Açıklamaları ve anket çalışmalarıyla dikkat çeken Cinsel Tıp Enstitüsü'nün yaptığı araştırma sonuçlarına göre cinsel şiddet her geçen gün artıyor. Kadınları istemediği cinsel ilişkiye zorlamak, tecavüz, başka kişilerle cinsel ilişkiye zorlamak, cinsel olarak kişiyi korkutan ve kıran davranışlarda bulunmak, sürekli kadınlığını aşağılamak, telefonla, mektupla veya sözlü olarak sürekli cinsel içerikli tacizlerde bulunmak, cinsel organlara zarar vermek, namus ve töre nedeni ile baskı uygulamak gibi cinsel
şiddet içeren eylemlerde ciddi bir artış dikkati çekiyor. Cinsel Tıp Enstitüsü'nce düzenlenen ankete toplam 6 bin kadın katıldı. Çeşitli yöntemlerle görüşülen 6 bin kadın arasında yapılan araştırma sonuçlarına göre, kadınların yüzde 40'ı fiziksel şiddete ve yüzde 20'ye yakını da cinsel şiddete maruz kalıyor yani kocaları tarafından istemediği biçimde ya da türde cinsel ilişkiye zorlanıyor. Kadınların kocalarından daha çok para kazanması, fiziksel şiddet riskini iki kat arttırıyor. Yine aynı araştırmaya
göre, Türkiye'de her üç kadından biri dayak yiyor. Cinsel şiddete uğrayan kadınların yüzde 63'ünü evli, yüzde 21'ini boşanmış, yüzde 7'sini nikahsız birliktelik yaşayan ve yüzde 9'unu ise bekar bayanlar oluşturuyor. Cinsel şiddete maruz kalan kadınların yüzde 50'i ara sıra, yüzde 35'i bazen ve yüzde 15'i de nadiren olarak cinsel şiddete uğruyor. Cinsel şiddete uğrayan kadınların yüzde 60'ı kocasından, yüzde 20'si boşandığı eşinden, yüzde 10'u birlikte yaşadığı erkekten, bir kısmının da akraba ve tanıdıklarının şiddetine maruz kalıyor. Cinsel şiddete uğrayan kadınların sadece yüzde 15'i yaşadıklarına çare olarak mahkemeye, yüzde 12'si de karakola başvuruyor.

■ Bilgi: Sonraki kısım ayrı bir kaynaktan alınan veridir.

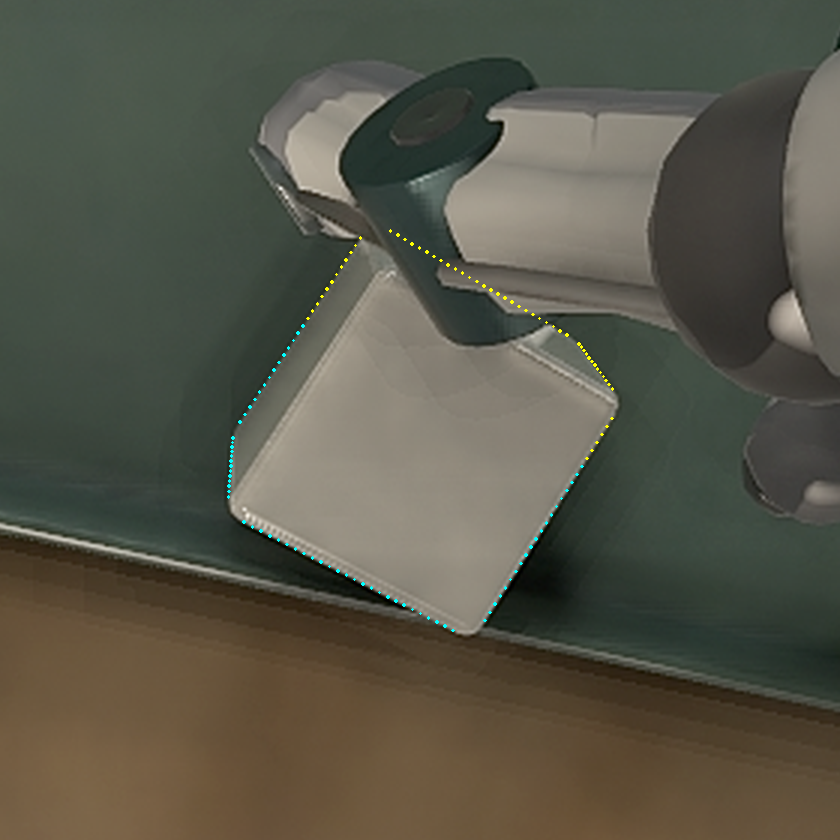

Cinsel Tıp Enstitüsü Başkanı Dr. Cem Keçe, gerek sesli ve görüntülü yayınlarda, gerekse internet dünyasında cinsel şiddet olaylarının yaygınlığının bu tür eğilimlere hazır kişilerde şiddet eğilimlerini ortaya çıkardığını belirterek, medyanın cinsel şiddete yönlendirebilecek her türlü yayından kaçınması ve bu konuda çok daha bilinçli bir tutum sergilemesi gerektiğini savundu.
"FİZİKSEL ŞİDDET SONRASI CİNSEL ŞİDDET DE UYGULANIYOR" Dr. Keçe, gazetelerin üçüncü sayfalarını dolduran kadınlara yönelik şiddet olaylarının; ırza geçme, ensest ilişki, fahişelik, pornografi ve eş dövme başlıkları altında toplanabileceğini ve fiziksel şiddete uğrayan kadınların büyük bir bölümünün cinsel şiddete de uğradığını ifade ederek, "İlişkilerde görülen acıların en yaygın olanı cinsel şiddettir. Kadınların çoğu dayak, sövme, itip kalkma gibi fiziksel şiddet uygulamalarından sonra cinsel ilişki kurmaya zorlanma, ters ilişki, ensest ilişki, çocukların
önünde cinsel ilişkiye zorlanma, aşırı cinsel ilişki kurma baskısı, oral ilişki ve çeşitli aletler kullanarak ilişkiye zorlama benzeri cinsel şiddete de maruz kalmaktadır. Direndiklerinde veya itiraz ettiklerinde ise tecavüze uğramaktadırlar" dedi. Sadece mini etek giymenin kadınlara yönelik şiddet olaylarının belli başlı nedenlerinden biri olduğunu ifade eden Dr. Keçe, "Kadın ve erkek arasındaki güç ilişkisi kadınların aleyhine işliyor. Çalışan ve eğitimli kadınlar bile işyerlerinde cinsel tacize maruz
kalıyorlar. Cinsel taciz de iş verimini düşürüyor" dedi.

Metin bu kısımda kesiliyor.